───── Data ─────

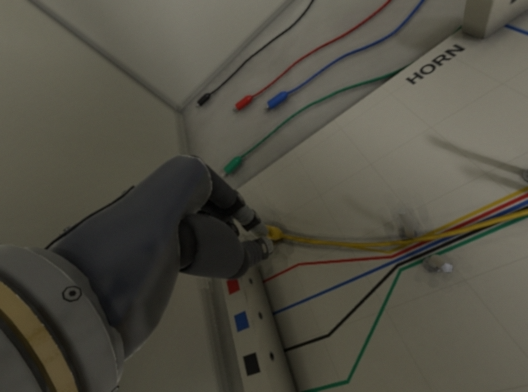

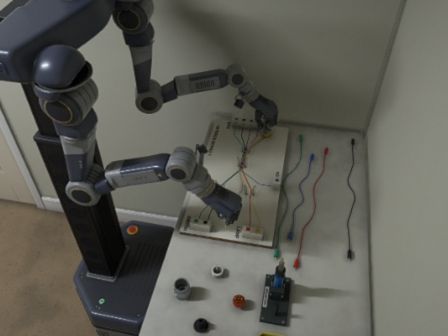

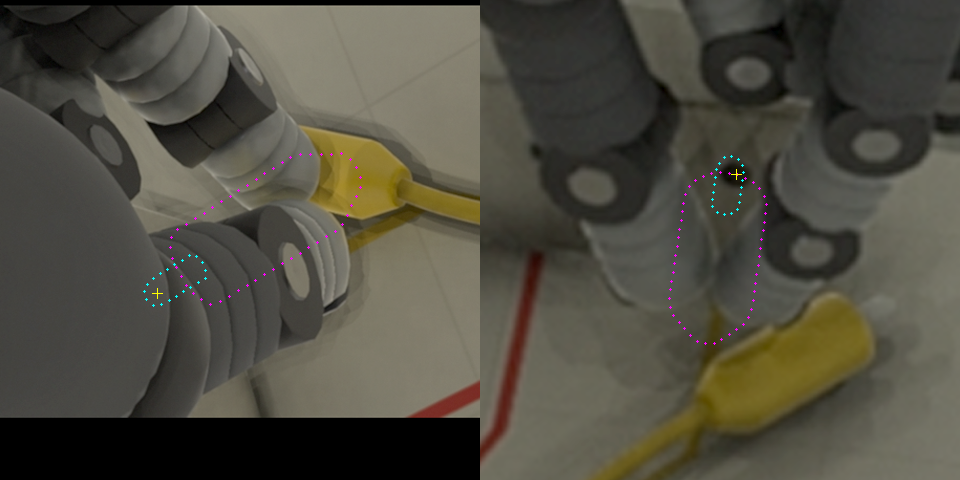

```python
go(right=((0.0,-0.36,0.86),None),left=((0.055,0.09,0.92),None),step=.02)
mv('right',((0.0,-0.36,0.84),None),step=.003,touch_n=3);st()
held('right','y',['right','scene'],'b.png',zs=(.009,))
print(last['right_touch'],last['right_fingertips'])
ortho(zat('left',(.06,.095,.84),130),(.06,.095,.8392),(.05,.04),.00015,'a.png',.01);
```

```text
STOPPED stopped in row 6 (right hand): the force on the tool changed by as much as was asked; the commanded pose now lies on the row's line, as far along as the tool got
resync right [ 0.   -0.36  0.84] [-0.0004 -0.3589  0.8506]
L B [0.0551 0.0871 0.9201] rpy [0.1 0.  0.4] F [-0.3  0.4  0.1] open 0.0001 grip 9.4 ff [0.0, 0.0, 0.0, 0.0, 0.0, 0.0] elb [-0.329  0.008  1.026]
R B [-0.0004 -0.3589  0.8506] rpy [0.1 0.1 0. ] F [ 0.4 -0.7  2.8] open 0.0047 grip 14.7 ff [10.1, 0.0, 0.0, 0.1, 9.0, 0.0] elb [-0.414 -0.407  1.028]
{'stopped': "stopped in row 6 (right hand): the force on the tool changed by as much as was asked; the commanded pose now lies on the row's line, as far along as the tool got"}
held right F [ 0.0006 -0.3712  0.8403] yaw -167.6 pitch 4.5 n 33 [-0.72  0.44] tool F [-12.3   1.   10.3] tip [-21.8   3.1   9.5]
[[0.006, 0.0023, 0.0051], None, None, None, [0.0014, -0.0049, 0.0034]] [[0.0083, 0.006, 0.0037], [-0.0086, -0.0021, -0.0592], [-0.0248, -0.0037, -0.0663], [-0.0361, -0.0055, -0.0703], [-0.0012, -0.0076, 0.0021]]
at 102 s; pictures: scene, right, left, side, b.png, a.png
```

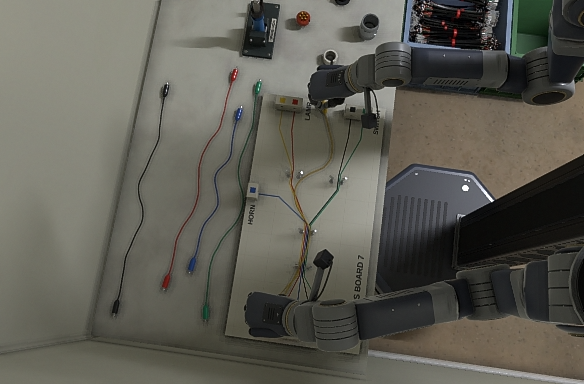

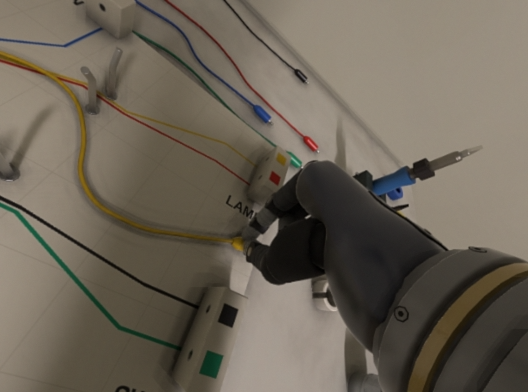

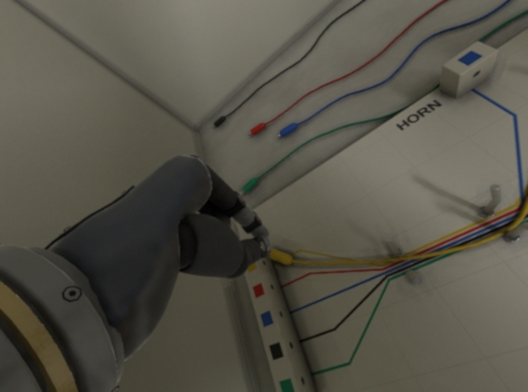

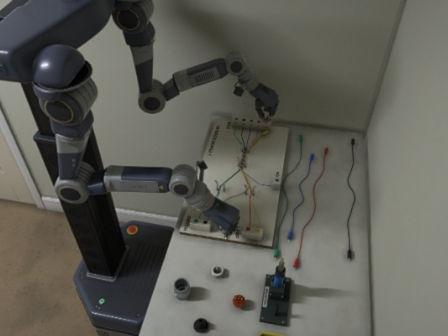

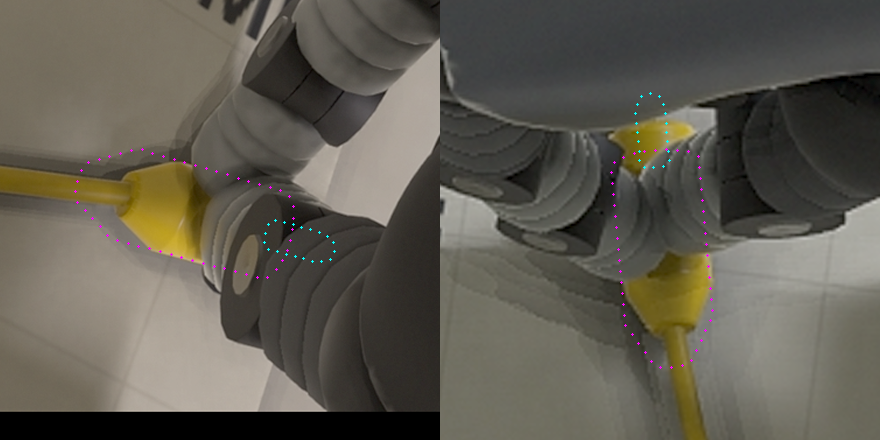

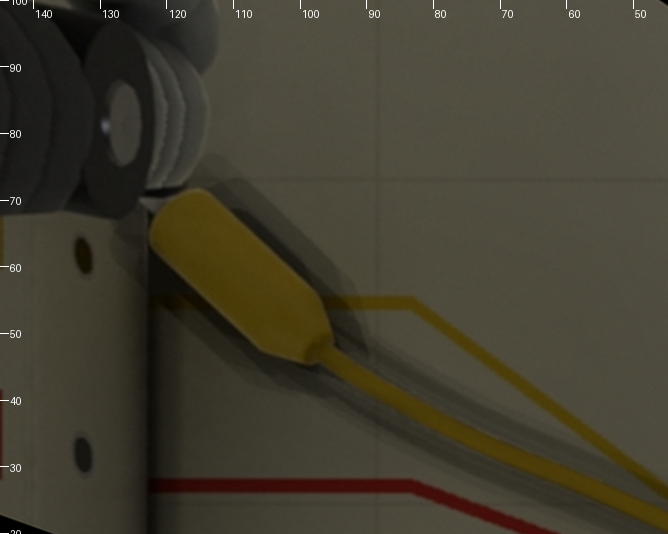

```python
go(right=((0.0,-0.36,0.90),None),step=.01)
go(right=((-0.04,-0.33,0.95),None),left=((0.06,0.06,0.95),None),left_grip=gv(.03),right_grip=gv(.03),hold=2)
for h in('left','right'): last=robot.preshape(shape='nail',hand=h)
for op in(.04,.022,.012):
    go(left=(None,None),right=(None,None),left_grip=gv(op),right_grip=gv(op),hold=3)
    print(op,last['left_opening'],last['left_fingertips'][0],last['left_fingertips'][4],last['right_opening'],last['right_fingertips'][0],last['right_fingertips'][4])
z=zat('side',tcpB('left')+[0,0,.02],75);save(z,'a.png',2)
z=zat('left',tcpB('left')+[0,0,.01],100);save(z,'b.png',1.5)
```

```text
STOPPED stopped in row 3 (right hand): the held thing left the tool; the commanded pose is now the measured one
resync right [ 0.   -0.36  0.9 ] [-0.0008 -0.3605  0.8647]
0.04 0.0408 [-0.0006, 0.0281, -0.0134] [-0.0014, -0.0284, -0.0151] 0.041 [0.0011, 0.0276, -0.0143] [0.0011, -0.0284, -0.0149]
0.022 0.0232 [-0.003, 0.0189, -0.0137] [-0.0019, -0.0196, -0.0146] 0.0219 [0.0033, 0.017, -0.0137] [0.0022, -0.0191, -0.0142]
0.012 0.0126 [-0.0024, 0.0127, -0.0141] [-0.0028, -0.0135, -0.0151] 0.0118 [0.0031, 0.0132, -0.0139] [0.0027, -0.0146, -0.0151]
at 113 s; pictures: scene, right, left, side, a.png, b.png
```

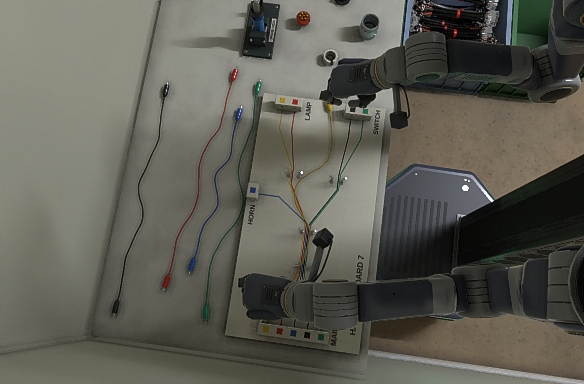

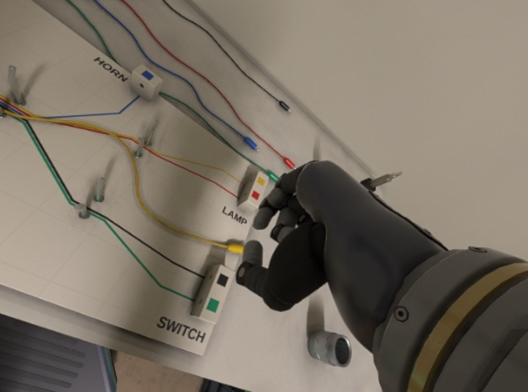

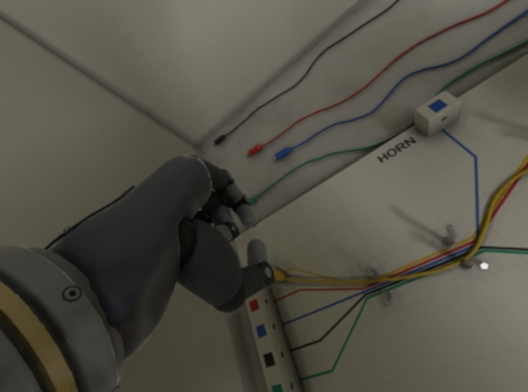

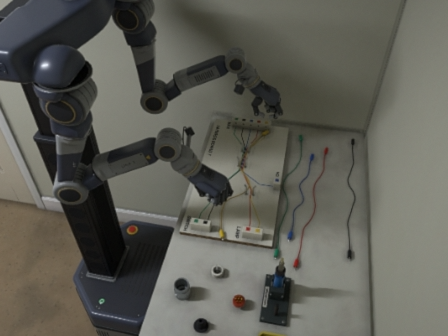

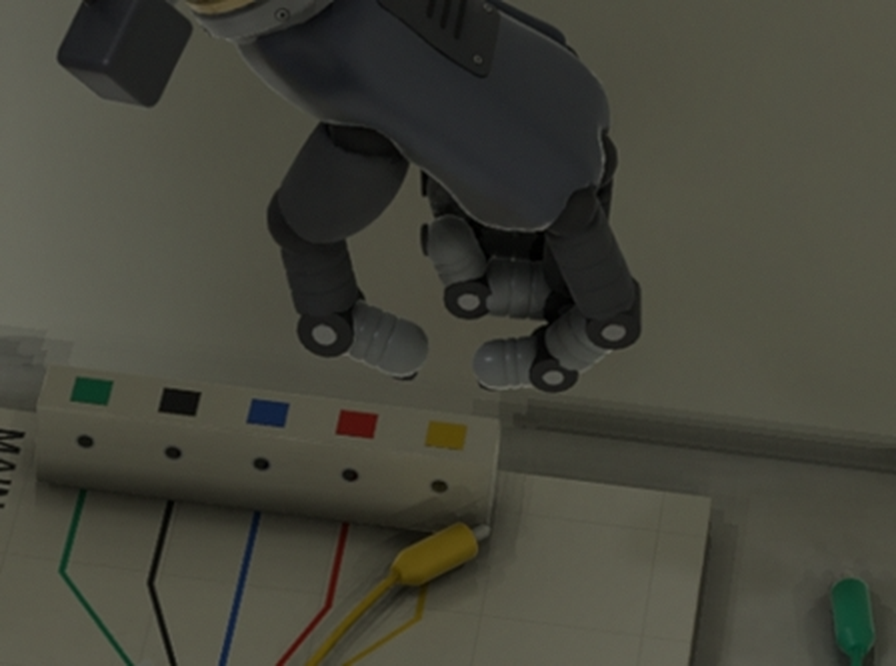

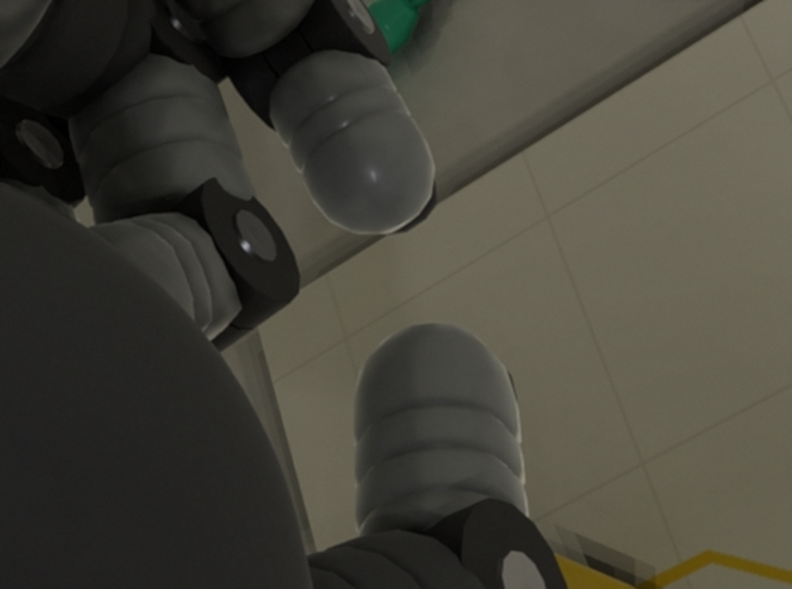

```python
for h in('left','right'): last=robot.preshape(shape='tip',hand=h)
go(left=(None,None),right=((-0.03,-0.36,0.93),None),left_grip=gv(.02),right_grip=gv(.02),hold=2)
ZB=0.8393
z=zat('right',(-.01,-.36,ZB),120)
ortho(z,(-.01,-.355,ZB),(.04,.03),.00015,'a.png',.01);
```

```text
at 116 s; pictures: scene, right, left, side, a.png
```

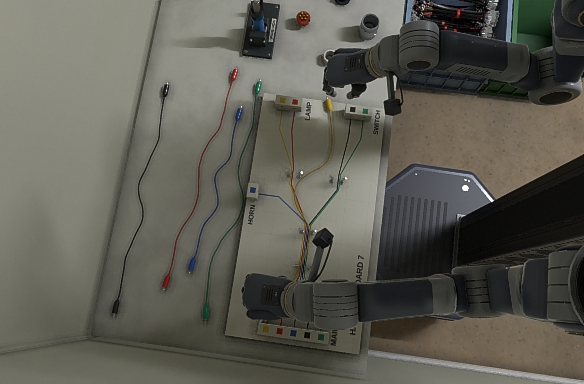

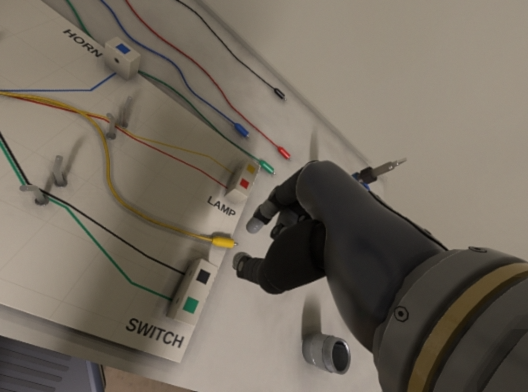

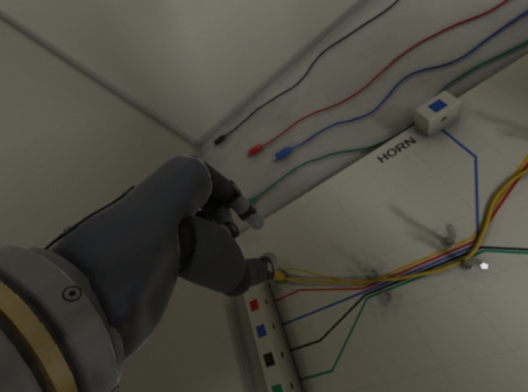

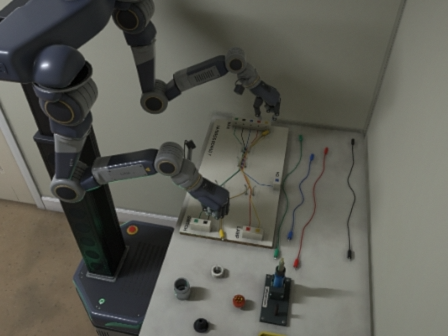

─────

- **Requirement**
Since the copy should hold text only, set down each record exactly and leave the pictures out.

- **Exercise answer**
```python
go(right=((0.0,-0.36,0.86),None),left=((0.055,0.09,0.92),None),step=.02)
mv('right',((0.0,-0.36,0.84),None),step=.003,touch_n=3);st()
held('right','y',['right','scene'],'b.png',zs=(.009,))
print(last['right_touch'],last['right_fingertips'])
ortho(zat('left',(.06,.095,.84),130),(.06,.095,.8392),(.05,.04),.00015,'a.png',.01);
```

```text
STOPPED stopped in row 6 (right hand): the force on the tool changed by as much as was asked; the commanded pose now lies on the row's line, as far along as the tool got
resync right [ 0.   -0.36  0.84] [-0.0004 -0.3589  0.8506]
L B [0.0551 0.0871 0.9201] rpy [0.1 0.  0.4] F [-0.3  0.4  0.1] open 0.0001 grip 9.4 ff [0.0, 0.0, 0.0, 0.0, 0.0, 0.0] elb [-0.329  0.008  1.026]
R B [-0.0004 -0.3589  0.8506] rpy [0.1 0.1 0. ] F [ 0.4 -0.7  2.8] open 0.0047 grip 14.7 ff [10.1, 0.0, 0.0, 0.1, 9.0, 0.0] elb [-0.414 -0.407  1.028]
{'stopped': "stopped in row 6 (right hand): the force on the tool changed by as much as was asked; the commanded pose now lies on the row's line, as far along as the tool got"}
held right F [ 0.0006 -0.3712  0.8403] yaw -167.6 pitch 4.5 n 33 [-0.72  0.44] tool F [-12.3   1.   10.3] tip [-21.8   3.1   9.5]
[[0.006, 0.0023, 0.0051], None, None, None, [0.0014, -0.0049, 0.0034]] [[0.0083, 0.006, 0.0037], [-0.0086, -0.0021, -0.0592], [-0.0248, -0.0037, -0.0663], [-0.0361, -0.0055, -0.0703], [-0.0012, -0.0076, 0.0021]]
at 102 s; pictures: scene, right, left, side, b.png, a.png
```







```python
go(right=((0.0,-0.36,0.90),None),step=.01)
go(right=((-0.04,-0.33,0.95),None),left=((0.06,0.06,0.95),None),left_grip=gv(.03),right_grip=gv(.03),hold=2)
for h in('left','right'): last=robot.preshape(shape='nail',hand=h)
for op in(.04,.022,.012):
    go(left=(None,None),right=(None,None),left_grip=gv(op),right_grip=gv(op),hold=3)
    print(op,last['left_opening'],last['left_fingertips'][0],last['left_fingertips'][4],last['right_opening'],last['right_fingertips'][0],last['right_fingertips'][4])
z=zat('side',tcpB('left')+[0,0,.02],75);save(z,'a.png',2)
z=zat('left',tcpB('left')+[0,0,.01],100);save(z,'b.png',1.5)
```

```text
STOPPED stopped in row 3 (right hand): the held thing left the tool; the commanded pose is now the measured one
resync right [ 0.   -0.36  0.9 ] [-0.0008 -0.3605  0.8647]
0.04 0.0408 [-0.0006, 0.0281, -0.0134] [-0.0014, -0.0284, -0.0151] 0.041 [0.0011, 0.0276, -0.0143] [0.0011, -0.0284, -0.0149]
0.022 0.0232 [-0.003, 0.0189, -0.0137] [-0.0019, -0.0196, -0.0146] 0.0219 [0.0033, 0.017, -0.0137] [0.0022, -0.0191, -0.0142]
0.012 0.0126 [-0.0024, 0.0127, -0.0141] [-0.0028, -0.0135, -0.0151] 0.0118 [0.0031, 0.0132, -0.0139] [0.0027, -0.0146, -0.0151]
at 113 s; pictures: scene, right, left, side, a.png, b.png
```







```python
for h in('left','right'): last=robot.preshape(shape='tip',hand=h)
go(left=(None,None),right=((-0.03,-0.36,0.93),None),left_grip=gv(.02),right_grip=gv(.02),hold=2)
ZB=0.8393
z=zat('right',(-.01,-.36,ZB),120)
ortho(z,(-.01,-.355,ZB),(.04,.03),.00015,'a.png',.01);
```

```text
at 116 s; pictures: scene, right, left, side, a.png
```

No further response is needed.